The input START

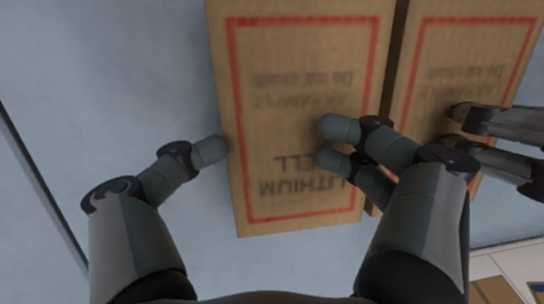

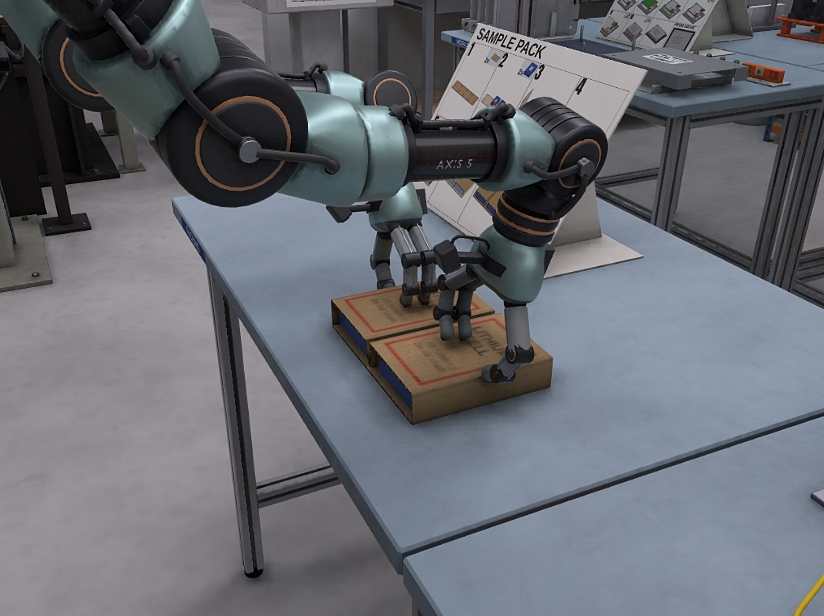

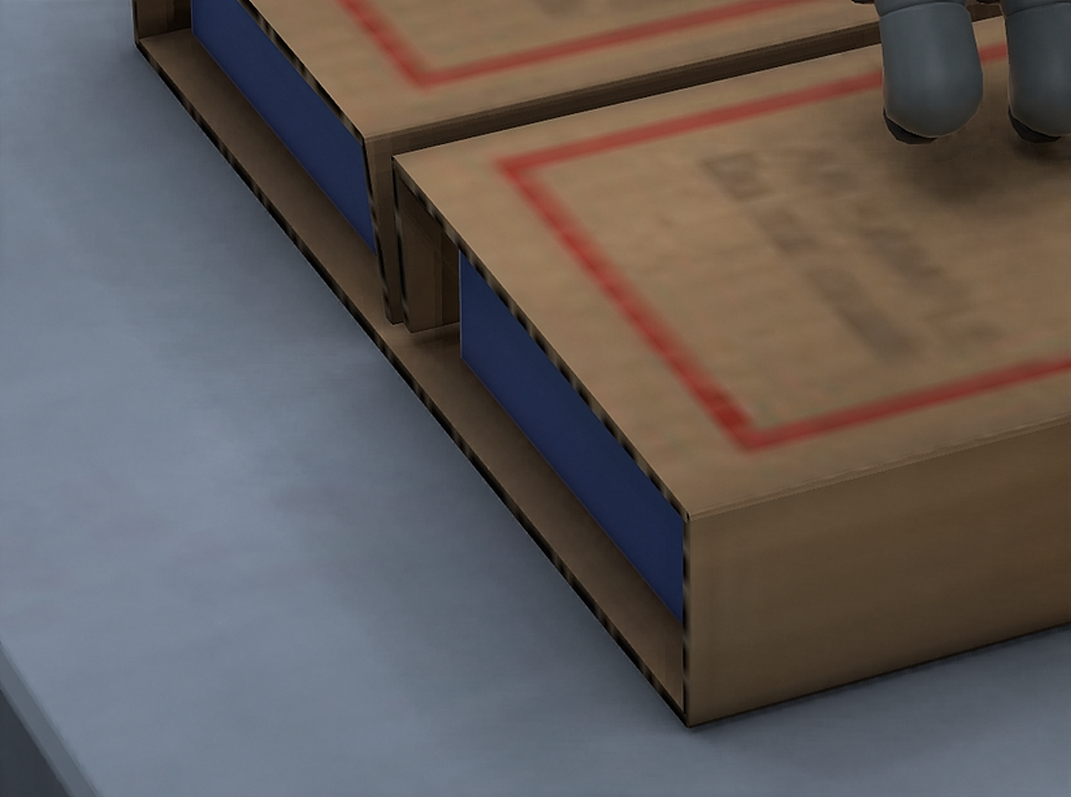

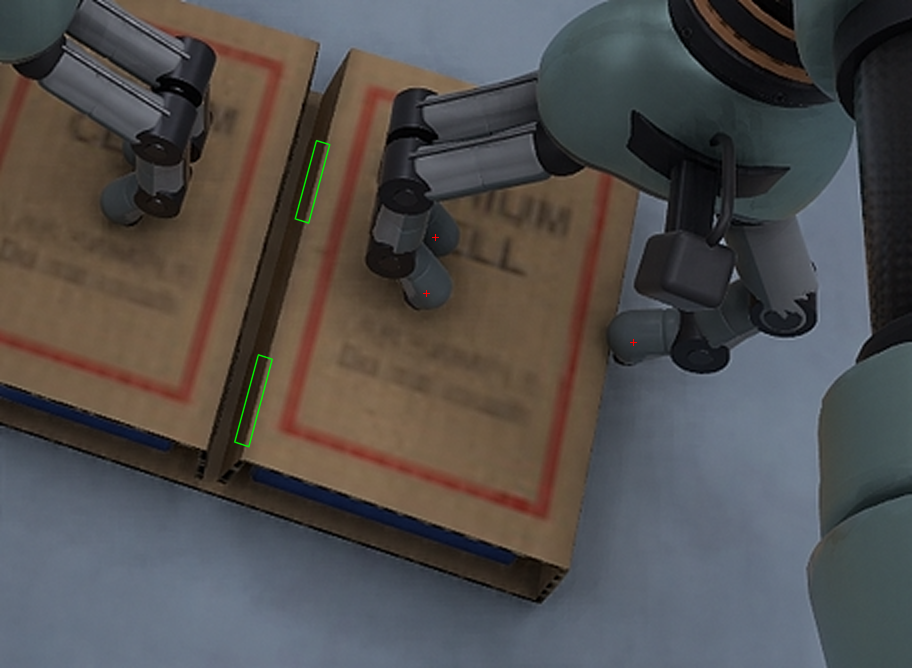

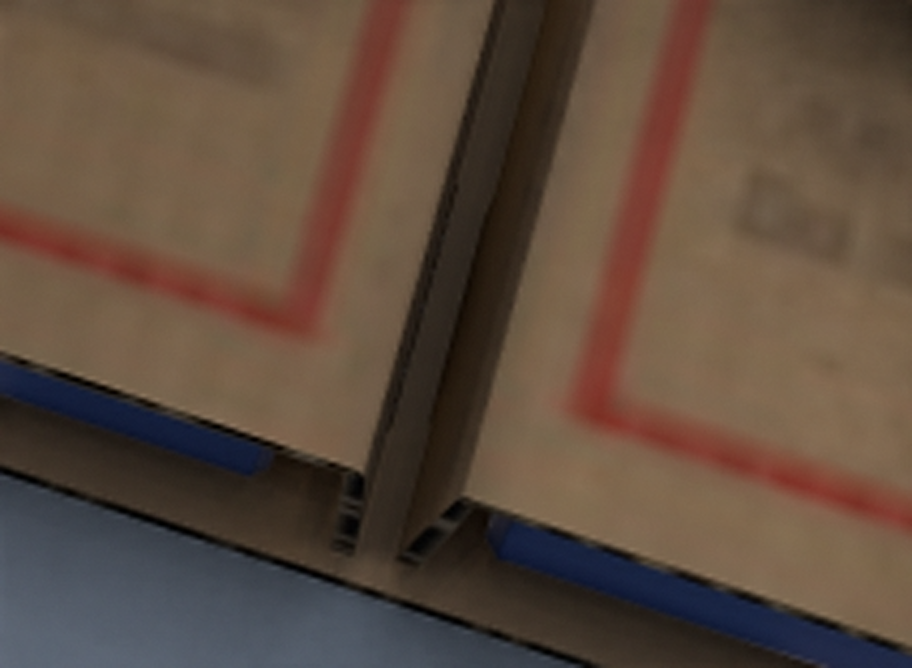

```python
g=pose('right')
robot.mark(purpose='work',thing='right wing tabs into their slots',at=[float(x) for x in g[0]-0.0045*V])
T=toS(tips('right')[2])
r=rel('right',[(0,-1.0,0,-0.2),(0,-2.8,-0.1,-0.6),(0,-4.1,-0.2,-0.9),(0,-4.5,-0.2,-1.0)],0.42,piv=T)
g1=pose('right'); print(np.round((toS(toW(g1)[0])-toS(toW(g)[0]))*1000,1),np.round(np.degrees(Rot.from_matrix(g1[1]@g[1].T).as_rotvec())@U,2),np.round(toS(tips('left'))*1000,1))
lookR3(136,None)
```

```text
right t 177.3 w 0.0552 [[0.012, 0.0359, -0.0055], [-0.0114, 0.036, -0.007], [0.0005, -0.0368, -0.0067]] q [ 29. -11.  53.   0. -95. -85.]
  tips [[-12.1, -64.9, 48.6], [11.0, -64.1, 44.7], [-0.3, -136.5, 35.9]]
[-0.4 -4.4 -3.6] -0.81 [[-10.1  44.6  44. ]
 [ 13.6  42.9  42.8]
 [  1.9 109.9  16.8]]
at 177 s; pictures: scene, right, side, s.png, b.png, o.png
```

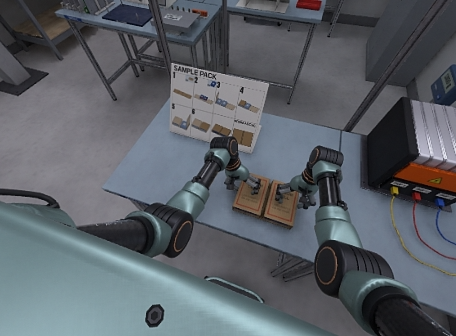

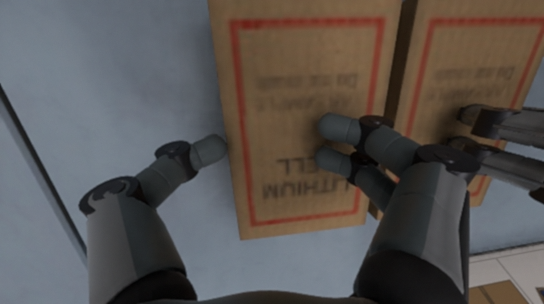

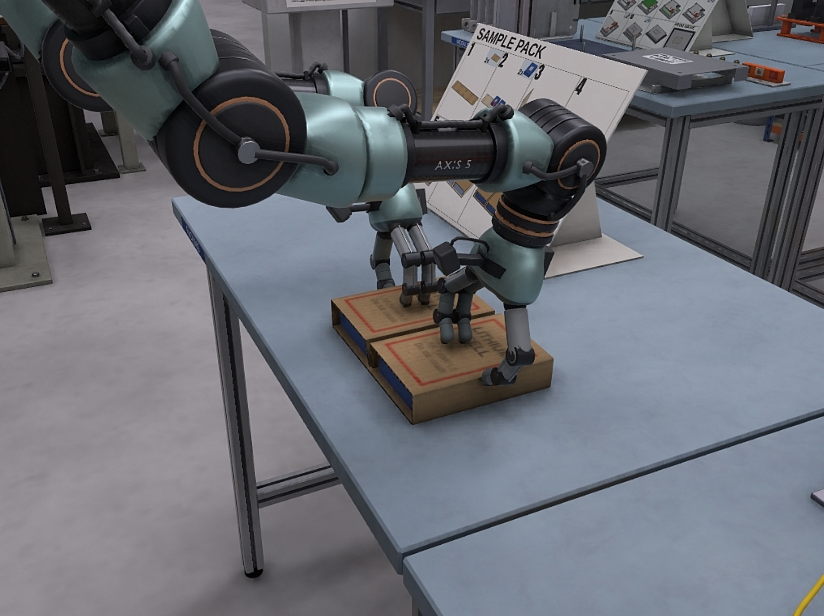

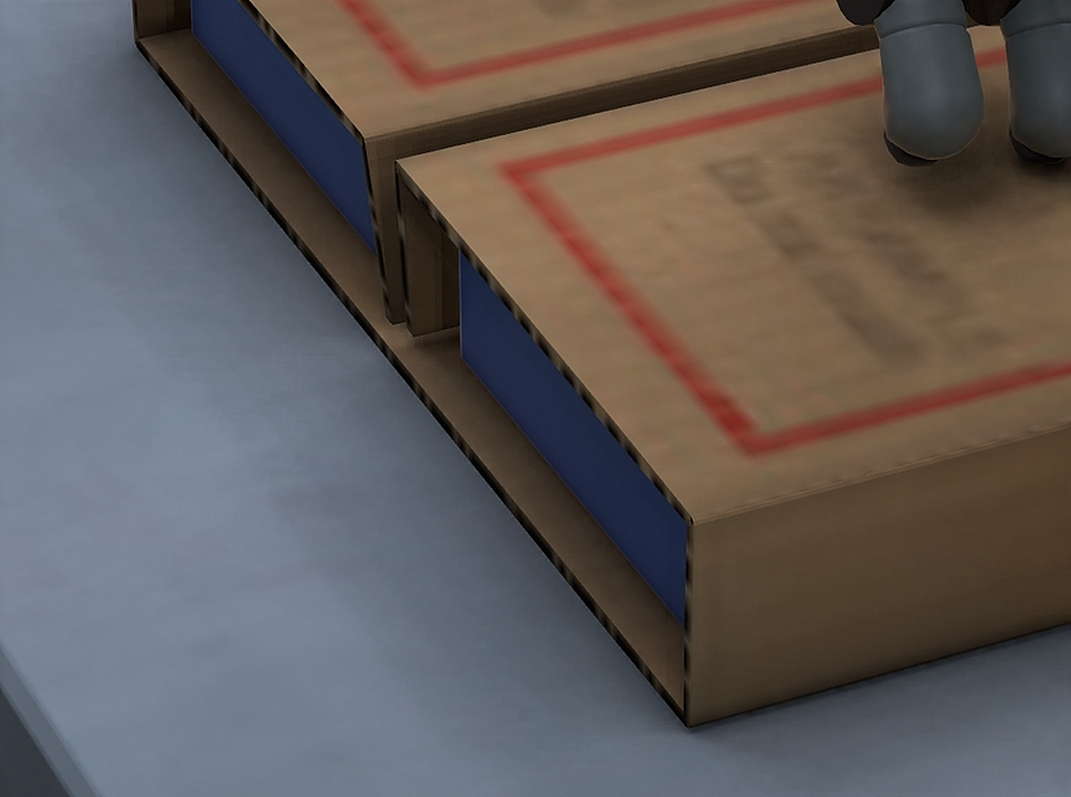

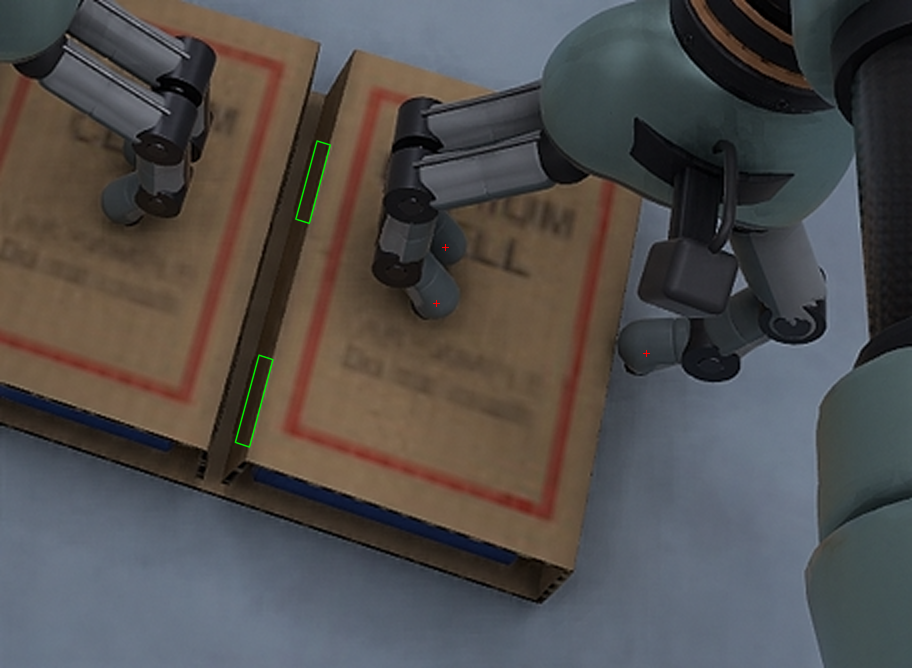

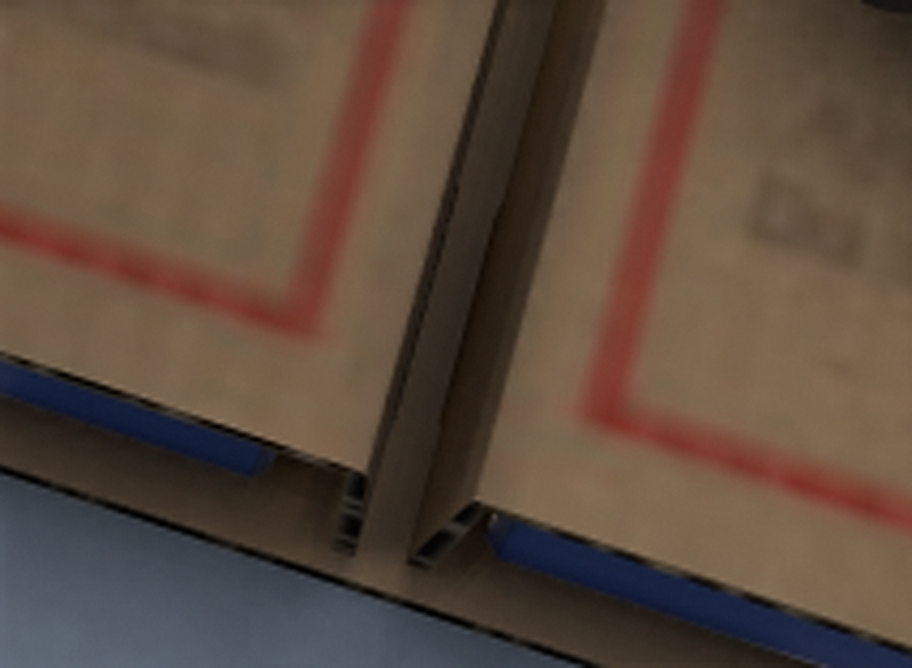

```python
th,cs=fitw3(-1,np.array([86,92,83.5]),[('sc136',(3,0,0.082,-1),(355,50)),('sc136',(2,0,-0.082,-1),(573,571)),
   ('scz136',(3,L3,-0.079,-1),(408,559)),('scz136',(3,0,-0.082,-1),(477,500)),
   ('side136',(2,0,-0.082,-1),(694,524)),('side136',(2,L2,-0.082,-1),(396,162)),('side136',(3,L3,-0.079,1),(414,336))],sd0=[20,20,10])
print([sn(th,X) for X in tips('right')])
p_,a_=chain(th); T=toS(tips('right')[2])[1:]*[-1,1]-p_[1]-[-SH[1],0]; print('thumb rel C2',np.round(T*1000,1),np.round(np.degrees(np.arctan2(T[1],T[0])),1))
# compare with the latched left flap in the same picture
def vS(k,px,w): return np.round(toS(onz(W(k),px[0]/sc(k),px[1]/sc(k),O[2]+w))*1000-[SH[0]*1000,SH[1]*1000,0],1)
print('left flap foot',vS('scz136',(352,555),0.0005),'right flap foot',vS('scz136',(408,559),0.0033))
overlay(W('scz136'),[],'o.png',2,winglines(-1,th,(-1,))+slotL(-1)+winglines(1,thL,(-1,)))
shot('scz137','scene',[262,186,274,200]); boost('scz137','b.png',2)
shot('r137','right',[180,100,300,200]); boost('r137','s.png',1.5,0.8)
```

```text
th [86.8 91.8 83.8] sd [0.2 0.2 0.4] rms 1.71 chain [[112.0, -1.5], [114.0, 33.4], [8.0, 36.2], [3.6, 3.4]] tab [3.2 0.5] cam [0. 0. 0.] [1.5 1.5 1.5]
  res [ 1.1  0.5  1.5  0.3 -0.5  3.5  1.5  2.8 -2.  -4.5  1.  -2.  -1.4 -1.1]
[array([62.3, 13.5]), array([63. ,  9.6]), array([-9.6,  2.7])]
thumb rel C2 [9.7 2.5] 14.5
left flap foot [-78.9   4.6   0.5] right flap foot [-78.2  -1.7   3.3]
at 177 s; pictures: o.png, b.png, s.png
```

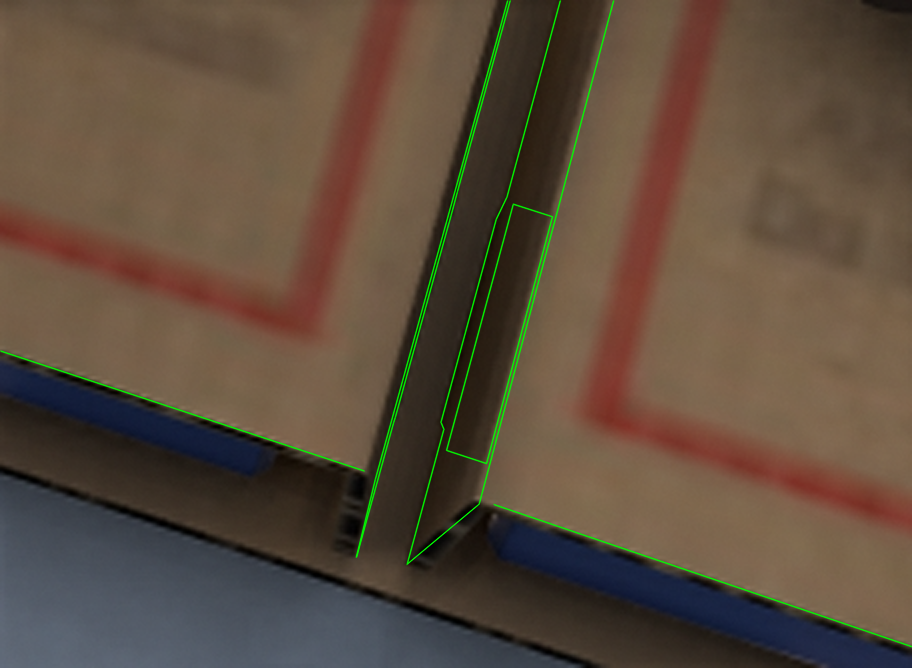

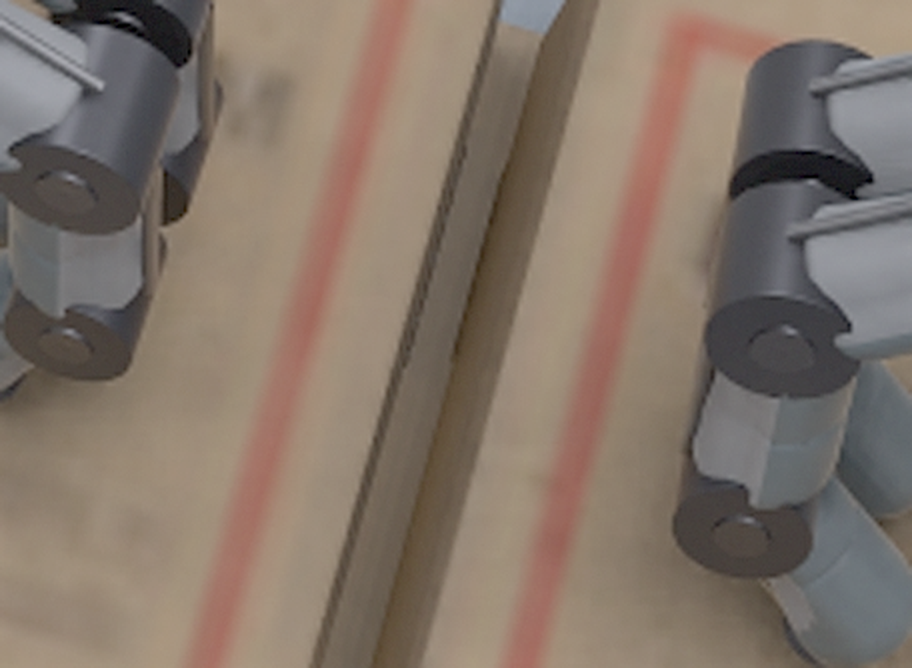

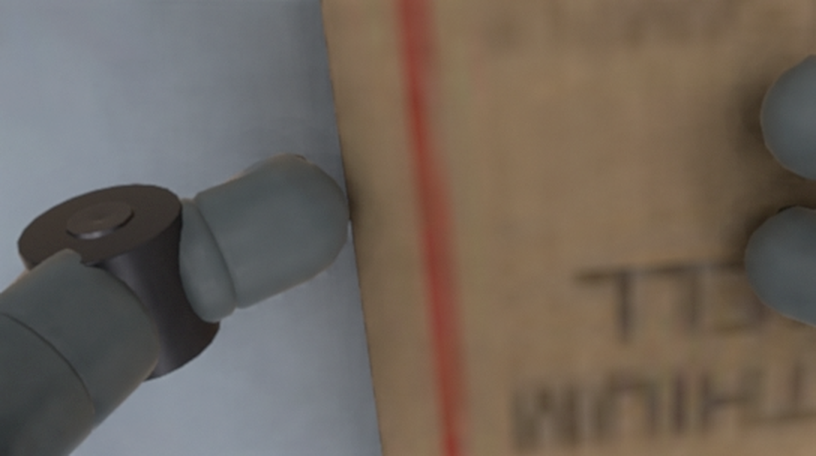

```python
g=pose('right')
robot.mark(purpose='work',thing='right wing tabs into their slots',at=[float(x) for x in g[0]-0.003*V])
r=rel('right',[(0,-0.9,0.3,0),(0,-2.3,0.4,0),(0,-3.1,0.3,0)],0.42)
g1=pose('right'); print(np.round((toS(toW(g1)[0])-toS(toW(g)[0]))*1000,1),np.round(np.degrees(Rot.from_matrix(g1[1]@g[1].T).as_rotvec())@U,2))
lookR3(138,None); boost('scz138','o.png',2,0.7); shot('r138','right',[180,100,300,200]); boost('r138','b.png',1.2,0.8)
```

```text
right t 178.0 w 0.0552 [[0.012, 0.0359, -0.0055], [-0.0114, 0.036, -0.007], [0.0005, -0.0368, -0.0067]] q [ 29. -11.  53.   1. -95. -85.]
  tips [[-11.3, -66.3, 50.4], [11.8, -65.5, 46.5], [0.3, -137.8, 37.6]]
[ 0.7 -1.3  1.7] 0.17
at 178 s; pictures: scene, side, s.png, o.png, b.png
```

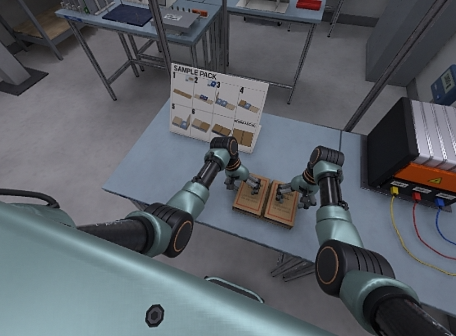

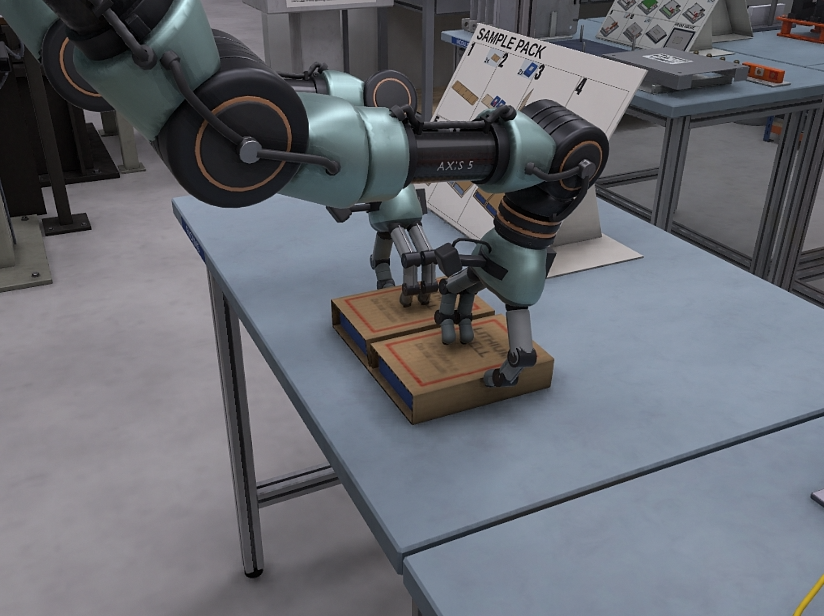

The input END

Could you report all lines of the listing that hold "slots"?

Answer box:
robot.mark(purpose='work',thing='right wing tabs into their slots',at=[float(x) for x in g[0]-0.0045*V])
robot.mark(purpose='work',thing='right wing tabs into their slots',at=[float(x) for x in g[0]-0.003*V])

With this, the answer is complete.